Activists, everyday Russians and a soldier punished for war talk

Oleg Orlov, chairman of Russian human rights centre Memorial, smokes while being delivered to Russia's Investigative Committee in Moscow, Russia, on March 21, 2023 [Yulia Morozova/Reuters]

In another sign of Moscow’s punishing crackdown on those who question its war in Ukraine, the 69-year-old veteran human rights campaigner Oleg Orlov was detained this week on charges of “repeatedly discrediting the armed forces”.

If convicted, he could serve up to three years in prison.

Orlov co-chaired Memorial, Russia’s leading human rights organisation, which has chronicled abuses from the Soviet era to the present until it was outlawed two years ago. Even after its closure, the organisation, including Orlov, carried on working under a different name.

“The struggle for peace has become a crime and of course, [we] are very worried for Oleg,” Svetlana Gannushkina, a member of Memorial, told Al Jazeera.

Since Russia invaded Ukraine last year, the Kremlin has tightened the screws on critics.

According to the human rights monitor OVD-Info, at least 482 people have been charged under Russia’s strict new wartime censorship laws. Some 136 have been sent to prison.

Here, we take a look at 12 other notable cases over the past 13 months.

Alexey Gorinov: Moscow councillor who asked, ‘Do you still need this war?’

Moscow Councillor Alexey Gorinov, accused of ‘disseminating clearly false information about Russia’s army’, holds a placard reading, ‘Do you still need this war?’, as he stands inside a defendant’s cage during a court hearing in Moscow on July 8, 2022 [Reuters]

At a council meeting in March 2022, Moscow Councillor Alexey Gorinov and a fellow deputy, Elena Kotenochkina, spoke out against a proposal to hold a children’s drawing contest and dancing competition while Ukrainian “children were dying”.

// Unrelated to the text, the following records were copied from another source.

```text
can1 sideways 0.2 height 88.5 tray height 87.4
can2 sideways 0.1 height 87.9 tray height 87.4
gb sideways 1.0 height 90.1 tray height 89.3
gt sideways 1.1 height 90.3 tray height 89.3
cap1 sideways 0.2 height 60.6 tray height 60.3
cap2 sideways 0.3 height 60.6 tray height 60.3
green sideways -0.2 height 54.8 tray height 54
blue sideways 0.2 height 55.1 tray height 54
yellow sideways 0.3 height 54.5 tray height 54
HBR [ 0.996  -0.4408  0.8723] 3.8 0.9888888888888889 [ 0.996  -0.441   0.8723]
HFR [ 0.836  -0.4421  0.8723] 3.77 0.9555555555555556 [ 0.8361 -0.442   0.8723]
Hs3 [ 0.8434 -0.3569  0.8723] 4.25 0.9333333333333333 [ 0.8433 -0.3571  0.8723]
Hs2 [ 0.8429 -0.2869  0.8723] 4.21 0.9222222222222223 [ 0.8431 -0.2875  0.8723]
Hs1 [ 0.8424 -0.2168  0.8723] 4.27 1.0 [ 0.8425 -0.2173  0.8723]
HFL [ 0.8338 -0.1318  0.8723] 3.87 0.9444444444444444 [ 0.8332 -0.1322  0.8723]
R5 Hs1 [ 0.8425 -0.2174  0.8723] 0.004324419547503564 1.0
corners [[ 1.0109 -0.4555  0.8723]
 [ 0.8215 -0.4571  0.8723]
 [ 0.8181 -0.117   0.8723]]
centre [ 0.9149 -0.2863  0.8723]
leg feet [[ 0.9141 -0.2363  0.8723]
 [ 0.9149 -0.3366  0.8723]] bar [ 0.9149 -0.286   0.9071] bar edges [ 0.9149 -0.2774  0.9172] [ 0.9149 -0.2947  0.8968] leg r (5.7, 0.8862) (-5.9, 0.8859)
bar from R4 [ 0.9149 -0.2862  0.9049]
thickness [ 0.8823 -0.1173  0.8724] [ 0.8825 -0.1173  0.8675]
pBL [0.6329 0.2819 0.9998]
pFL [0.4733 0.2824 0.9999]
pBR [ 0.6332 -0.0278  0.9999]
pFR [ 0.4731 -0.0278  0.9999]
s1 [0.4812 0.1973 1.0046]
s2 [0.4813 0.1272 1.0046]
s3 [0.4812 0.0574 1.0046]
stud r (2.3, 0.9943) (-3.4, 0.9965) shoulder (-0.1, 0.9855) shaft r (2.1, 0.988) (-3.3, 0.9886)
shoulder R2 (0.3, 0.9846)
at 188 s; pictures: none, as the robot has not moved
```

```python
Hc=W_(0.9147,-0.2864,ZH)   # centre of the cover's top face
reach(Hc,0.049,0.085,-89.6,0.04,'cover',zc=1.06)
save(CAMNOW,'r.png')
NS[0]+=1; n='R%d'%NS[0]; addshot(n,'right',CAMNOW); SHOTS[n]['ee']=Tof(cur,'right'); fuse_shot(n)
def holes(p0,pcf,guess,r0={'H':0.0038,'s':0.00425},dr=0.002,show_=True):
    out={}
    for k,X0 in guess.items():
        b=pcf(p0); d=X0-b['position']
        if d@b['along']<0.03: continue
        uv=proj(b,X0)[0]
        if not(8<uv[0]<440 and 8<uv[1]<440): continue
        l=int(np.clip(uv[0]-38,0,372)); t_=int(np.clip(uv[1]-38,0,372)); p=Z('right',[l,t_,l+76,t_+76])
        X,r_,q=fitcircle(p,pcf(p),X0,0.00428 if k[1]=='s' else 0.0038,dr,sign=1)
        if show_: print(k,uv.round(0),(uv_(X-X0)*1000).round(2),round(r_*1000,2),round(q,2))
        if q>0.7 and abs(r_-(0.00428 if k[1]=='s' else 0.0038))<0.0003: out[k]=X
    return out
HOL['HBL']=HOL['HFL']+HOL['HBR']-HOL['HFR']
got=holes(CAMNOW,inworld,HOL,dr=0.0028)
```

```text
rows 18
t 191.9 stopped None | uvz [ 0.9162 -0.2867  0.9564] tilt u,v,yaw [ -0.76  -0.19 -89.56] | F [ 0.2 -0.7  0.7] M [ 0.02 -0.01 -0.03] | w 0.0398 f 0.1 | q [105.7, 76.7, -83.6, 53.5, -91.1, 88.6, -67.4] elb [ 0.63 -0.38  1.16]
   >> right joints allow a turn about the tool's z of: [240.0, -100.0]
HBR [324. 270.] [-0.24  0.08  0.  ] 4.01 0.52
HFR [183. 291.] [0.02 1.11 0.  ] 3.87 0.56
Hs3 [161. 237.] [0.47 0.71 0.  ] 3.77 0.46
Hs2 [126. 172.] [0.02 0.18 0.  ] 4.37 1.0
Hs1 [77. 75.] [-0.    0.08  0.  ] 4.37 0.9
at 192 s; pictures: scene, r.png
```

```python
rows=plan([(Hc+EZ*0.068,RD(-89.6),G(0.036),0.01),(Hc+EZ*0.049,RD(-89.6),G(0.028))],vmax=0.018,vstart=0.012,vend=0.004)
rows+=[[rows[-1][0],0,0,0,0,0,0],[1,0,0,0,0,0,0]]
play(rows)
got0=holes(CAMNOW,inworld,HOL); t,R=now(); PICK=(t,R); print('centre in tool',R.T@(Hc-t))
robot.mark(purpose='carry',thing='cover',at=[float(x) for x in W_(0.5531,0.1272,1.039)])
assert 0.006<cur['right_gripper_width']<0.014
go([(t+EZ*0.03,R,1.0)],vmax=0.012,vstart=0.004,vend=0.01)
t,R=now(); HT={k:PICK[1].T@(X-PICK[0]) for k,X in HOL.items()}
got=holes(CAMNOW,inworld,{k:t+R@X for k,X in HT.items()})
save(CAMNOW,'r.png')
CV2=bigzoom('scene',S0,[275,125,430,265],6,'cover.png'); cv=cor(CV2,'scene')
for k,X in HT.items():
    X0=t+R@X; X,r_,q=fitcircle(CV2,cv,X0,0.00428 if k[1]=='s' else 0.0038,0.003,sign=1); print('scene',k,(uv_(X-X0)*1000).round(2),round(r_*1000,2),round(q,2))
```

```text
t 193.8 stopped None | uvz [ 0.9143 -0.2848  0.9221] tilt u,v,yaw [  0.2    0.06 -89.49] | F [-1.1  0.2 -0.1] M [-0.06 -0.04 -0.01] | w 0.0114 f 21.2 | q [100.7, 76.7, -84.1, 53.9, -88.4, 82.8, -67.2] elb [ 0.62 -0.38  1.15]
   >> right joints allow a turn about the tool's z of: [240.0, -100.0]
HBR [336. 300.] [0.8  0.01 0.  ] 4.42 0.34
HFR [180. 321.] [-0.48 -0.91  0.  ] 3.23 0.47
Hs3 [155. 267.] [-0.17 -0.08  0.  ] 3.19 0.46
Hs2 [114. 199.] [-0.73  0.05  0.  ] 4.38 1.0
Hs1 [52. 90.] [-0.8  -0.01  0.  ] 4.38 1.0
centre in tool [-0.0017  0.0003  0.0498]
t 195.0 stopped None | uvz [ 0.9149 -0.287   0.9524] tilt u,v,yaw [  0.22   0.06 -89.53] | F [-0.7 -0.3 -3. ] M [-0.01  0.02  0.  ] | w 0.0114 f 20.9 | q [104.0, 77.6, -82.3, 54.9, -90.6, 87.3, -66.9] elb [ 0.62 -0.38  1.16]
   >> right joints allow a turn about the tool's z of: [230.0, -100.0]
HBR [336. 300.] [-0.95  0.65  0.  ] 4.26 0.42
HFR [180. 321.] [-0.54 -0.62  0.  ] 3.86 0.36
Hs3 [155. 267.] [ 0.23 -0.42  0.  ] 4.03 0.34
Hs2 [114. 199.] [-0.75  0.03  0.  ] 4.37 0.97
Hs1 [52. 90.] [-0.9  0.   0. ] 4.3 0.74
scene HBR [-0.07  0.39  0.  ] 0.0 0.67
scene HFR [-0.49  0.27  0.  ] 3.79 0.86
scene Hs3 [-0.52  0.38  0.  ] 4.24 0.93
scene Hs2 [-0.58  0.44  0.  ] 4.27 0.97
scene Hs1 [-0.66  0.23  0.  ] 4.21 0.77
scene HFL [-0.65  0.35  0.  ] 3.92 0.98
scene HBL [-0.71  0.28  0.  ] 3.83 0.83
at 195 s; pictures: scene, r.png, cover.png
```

Gorinov was charged with the new crime of spreading “fake news” about the war in Ukraine and was the first to be imprisoned for it. Gorinov did not plead guilty, instead holding up a sign in the dock saying: “Do you still need this war?” He was sentenced to seven years.

Kotenochkina escaped arrest by fleeing the country.

Ilya Yashin: Navalny ally who dared to speak about Bucha

Ilya Yashin gives a peace sign in a defendant’s glass cage before a verdict hearing at the Meshchansky District Court in Moscow on December 9, 2022 [Yuri Kochetkov/Pool via Reuters]

Ilya Yashin, a Moscow councillor, ally of jailed Kremlin critic Alexey Navalny and one of the few prominent Russian opposition figures not to leave the country, was handed eight and a half years in prison over his YouTube stream in which he discussed alleged atrocities carried out by Russian soldiers in the Ukrainian town of Bucha.

Since starting his sentence in December, he has continued to speak out through letters and statements released through his lawyers, emphasising that not all Russians are to blame for the bloodshed in Ukraine.

Vladimir Kara-Murza: Nemtsov associate who denounced the invasion

Russian opposition leader Vladimir Kara-Murza, accused of treason for collaborating with an ‘undesirable organisation’ and spreading false information about the actions of the Russian armed forces, talks to his lawyer Vadim Prokhorov during a preliminary court hearing in Moscow on March 6, 2023 [Press Service of Moscow City Court/Handout via Reuters]

Another Russian opposition figure who refused to relocate is United Kingdom-educated Vladimir Kara-Murza, a close associate of assassinated opposition politician Boris Nemtsov and the exiled oligarch Mikhail Khodorkovsky.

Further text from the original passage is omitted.